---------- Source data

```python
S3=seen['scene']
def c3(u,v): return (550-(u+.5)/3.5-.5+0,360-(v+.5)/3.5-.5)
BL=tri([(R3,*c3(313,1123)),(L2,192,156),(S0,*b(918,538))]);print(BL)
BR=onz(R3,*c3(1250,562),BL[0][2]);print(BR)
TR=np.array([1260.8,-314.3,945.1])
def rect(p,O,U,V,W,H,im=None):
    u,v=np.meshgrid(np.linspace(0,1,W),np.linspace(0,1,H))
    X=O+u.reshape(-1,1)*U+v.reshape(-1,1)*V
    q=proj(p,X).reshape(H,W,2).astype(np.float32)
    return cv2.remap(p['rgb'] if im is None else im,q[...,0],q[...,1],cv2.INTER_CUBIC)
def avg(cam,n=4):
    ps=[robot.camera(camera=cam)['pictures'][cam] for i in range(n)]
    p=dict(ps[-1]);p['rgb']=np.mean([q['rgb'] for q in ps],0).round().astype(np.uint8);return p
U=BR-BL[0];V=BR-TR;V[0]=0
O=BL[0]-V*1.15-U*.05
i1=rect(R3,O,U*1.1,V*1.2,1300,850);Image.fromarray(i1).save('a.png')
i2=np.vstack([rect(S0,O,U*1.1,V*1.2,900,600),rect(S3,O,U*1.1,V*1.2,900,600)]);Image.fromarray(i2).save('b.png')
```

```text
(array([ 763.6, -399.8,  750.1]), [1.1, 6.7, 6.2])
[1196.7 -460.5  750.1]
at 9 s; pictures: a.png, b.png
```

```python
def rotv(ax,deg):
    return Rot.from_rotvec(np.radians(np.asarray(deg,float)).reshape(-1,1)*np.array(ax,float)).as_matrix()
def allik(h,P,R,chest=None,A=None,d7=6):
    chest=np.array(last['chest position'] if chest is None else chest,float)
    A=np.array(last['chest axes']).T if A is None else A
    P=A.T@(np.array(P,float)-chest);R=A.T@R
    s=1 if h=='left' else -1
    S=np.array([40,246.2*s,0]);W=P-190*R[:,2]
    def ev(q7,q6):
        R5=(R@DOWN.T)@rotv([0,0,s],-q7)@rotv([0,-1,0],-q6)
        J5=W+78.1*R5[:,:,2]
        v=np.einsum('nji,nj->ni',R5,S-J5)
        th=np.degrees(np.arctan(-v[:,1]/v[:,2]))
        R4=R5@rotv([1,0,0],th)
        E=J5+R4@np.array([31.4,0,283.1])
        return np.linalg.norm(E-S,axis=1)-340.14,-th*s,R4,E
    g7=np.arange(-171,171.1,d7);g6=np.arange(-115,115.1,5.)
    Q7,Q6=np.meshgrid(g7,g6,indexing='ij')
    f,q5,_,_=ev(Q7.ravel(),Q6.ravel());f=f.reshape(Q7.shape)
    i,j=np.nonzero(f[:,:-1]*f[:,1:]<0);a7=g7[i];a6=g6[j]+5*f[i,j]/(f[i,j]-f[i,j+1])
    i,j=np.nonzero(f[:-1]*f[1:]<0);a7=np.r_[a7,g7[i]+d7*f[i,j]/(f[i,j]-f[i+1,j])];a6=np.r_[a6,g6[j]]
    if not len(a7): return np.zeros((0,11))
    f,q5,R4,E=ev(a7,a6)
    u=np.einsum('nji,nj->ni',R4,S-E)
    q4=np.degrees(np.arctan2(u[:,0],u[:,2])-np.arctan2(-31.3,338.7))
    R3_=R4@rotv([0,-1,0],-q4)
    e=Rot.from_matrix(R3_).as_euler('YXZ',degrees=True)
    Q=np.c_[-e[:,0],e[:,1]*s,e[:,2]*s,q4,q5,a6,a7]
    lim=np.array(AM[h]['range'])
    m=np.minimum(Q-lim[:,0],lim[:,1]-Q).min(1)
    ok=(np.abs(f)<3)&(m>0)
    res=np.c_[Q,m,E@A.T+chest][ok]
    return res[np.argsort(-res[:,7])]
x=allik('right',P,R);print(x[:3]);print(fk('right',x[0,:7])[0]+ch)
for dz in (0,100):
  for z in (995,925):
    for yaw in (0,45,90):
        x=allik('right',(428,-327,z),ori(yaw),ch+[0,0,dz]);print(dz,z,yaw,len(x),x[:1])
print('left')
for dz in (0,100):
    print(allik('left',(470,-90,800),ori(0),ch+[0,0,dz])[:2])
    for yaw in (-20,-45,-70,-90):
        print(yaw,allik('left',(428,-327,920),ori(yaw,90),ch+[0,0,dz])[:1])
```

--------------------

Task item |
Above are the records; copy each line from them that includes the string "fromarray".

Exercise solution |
i1=rect(R3,O,U*1.1,V*1.2,1300,850);Image.fromarray(i1).save('a.png')
i2=np.vstack([rect(S0,O,U*1.1,V*1.2,900,600),rect(S3,O,U*1.1,V*1.2,900,600)]);Image.fromarray(i2).save('b.png')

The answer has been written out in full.